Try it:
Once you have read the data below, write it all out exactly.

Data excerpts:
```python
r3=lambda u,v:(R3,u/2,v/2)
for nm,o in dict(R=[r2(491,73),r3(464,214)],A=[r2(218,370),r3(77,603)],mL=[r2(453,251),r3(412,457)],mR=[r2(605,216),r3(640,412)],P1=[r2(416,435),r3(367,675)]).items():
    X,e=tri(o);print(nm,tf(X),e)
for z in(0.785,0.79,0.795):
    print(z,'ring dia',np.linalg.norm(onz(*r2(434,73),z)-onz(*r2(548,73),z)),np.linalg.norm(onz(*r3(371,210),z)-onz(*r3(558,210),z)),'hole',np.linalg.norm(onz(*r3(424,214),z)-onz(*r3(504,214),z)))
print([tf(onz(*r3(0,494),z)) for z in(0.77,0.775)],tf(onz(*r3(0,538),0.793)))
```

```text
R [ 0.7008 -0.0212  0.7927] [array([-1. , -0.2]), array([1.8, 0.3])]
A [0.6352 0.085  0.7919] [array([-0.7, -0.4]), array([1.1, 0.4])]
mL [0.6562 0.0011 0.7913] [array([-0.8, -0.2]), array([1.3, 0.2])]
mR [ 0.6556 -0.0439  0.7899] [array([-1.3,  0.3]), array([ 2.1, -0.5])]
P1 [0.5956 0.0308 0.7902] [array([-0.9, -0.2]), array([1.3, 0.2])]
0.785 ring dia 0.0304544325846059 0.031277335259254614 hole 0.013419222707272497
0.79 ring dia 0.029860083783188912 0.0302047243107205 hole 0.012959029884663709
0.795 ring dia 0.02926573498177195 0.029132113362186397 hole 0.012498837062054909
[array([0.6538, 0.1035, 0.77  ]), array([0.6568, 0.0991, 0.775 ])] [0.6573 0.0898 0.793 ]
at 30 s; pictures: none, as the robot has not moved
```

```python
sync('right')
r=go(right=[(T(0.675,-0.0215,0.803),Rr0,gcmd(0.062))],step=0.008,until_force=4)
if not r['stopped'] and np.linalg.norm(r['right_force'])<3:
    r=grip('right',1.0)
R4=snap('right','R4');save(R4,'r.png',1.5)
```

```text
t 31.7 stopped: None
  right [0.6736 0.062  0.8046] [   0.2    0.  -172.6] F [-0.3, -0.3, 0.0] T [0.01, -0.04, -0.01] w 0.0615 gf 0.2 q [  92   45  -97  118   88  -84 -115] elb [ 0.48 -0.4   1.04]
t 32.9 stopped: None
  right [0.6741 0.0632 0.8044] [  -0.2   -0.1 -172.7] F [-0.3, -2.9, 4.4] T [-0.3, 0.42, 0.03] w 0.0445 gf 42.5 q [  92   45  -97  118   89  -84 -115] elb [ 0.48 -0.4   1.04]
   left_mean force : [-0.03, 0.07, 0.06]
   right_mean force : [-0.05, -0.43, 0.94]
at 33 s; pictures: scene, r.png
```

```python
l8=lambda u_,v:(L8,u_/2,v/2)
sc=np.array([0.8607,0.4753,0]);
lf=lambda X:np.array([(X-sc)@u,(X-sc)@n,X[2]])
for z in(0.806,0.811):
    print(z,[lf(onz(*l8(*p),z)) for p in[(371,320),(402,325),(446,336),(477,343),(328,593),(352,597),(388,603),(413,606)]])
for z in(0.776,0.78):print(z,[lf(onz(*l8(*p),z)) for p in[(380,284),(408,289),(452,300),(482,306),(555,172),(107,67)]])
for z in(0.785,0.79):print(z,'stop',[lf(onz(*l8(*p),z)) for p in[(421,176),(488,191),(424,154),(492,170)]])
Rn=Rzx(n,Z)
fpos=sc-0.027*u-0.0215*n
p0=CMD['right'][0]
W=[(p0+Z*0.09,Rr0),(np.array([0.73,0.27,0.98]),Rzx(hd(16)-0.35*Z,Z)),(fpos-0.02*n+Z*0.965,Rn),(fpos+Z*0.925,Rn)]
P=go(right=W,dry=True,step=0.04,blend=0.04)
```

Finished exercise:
```python
r3=lambda u,v:(R3,u/2,v/2)
for nm,o in dict(R=[r2(491,73),r3(464,214)],A=[r2(218,370),r3(77,603)],mL=[r2(453,251),r3(412,457)],mR=[r2(605,216),r3(640,412)],P1=[r2(416,435),r3(367,675)]).items():
    X,e=tri(o);print(nm,tf(X),e)
for z in(0.785,0.79,0.795):
    print(z,'ring dia',np.linalg.norm(onz(*r2(434,73),z)-onz(*r2(548,73),z)),np.linalg.norm(onz(*r3(371,210),z)-onz(*r3(558,210),z)),'hole',np.linalg.norm(onz(*r3(424,214),z)-onz(*r3(504,214),z)))
print([tf(onz(*r3(0,494),z)) for z in(0.77,0.775)],tf(onz(*r3(0,538),0.793)))
```

```text
R [ 0.7008 -0.0212  0.7927] [array([-1. , -0.2]), array([1.8, 0.3])]
A [0.6352 0.085  0.7919] [array([-0.7, -0.4]), array([1.1, 0.4])]
mL [0.6562 0.0011 0.7913] [array([-0.8, -0.2]), array([1.3, 0.2])]
mR [ 0.6556 -0.0439  0.7899] [array([-1.3,  0.3]), array([ 2.1, -0.5])]
P1 [0.5956 0.0308 0.7902] [array([-0.9, -0.2]), array([1.3, 0.2])]
0.785 ring dia 0.0304544325846059 0.031277335259254614 hole 0.013419222707272497
0.79 ring dia 0.029860083783188912 0.0302047243107205 hole 0.012959029884663709
0.795 ring dia 0.02926573498177195 0.029132113362186397 hole 0.012498837062054909
[array([0.6538, 0.1035, 0.77  ]), array([0.6568, 0.0991, 0.775 ])] [0.6573 0.0898 0.793 ]
at 30 s; pictures: none, as the robot has not moved
```

```python
sync('right')
r=go(right=[(T(0.675,-0.0215,0.803),Rr0,gcmd(0.062))],step=0.008,until_force=4)
if not r['stopped'] and np.linalg.norm(r['right_force'])<3:
    r=grip('right',1.0)
R4=snap('right','R4');save(R4,'r.png',1.5)
```

```text
t 31.7 stopped: None
  right [0.6736 0.062  0.8046] [   0.2    0.  -172.6] F [-0.3, -0.3, 0.0] T [0.01, -0.04, -0.01] w 0.0615 gf 0.2 q [  92   45  -97  118   88  -84 -115] elb [ 0.48 -0.4   1.04]
t 32.9 stopped: None
  right [0.6741 0.0632 0.8044] [  -0.2   -0.1 -172.7] F [-0.3, -2.9, 4.4] T [-0.3, 0.42, 0.03] w 0.0445 gf 42.5 q [  92   45  -97  118   89  -84 -115] elb [ 0.48 -0.4   1.04]
   left_mean force : [-0.03, 0.07, 0.06]
   right_mean force : [-0.05, -0.43, 0.94]
at 33 s; pictures: scene, r.png
```

```python
l8=lambda u_,v:(L8,u_/2,v/2)
sc=np.array([0.8607,0.4753,0]);
lf=lambda X:np.array([(X-sc)@u,(X-sc)@n,X[2]])
for z in(0.806,0.811):
    print(z,[lf(onz(*l8(*p),z)) for p in[(371,320),(402,325),(446,336),(477,343),(328,593),(352,597),(388,603),(413,606)]])
for z in(0.776,0.78):print(z,[lf(onz(*l8(*p),z)) for p in[(380,284),(408,289),(452,300),(482,306),(555,172),(107,67)]])
for z in(0.785,0.79):print(z,'stop',[lf(onz(*l8(*p),z)) for p in[(421,176),(488,191),(424,154),(492,170)]])
Rn=Rzx(n,Z)
fpos=sc-0.027*u-0.0215*n
p0=CMD['right'][0]
W=[(p0+Z*0.09,Rr0),(np.array([0.73,0.27,0.98]),Rzx(hd(16)-0.35*Z,Z)),(fpos-0.02*n+Z*0.965,Rn),(fpos+Z*0.925,Rn)]
P=go(right=W,dry=True,step=0.04,blend=0.04)
```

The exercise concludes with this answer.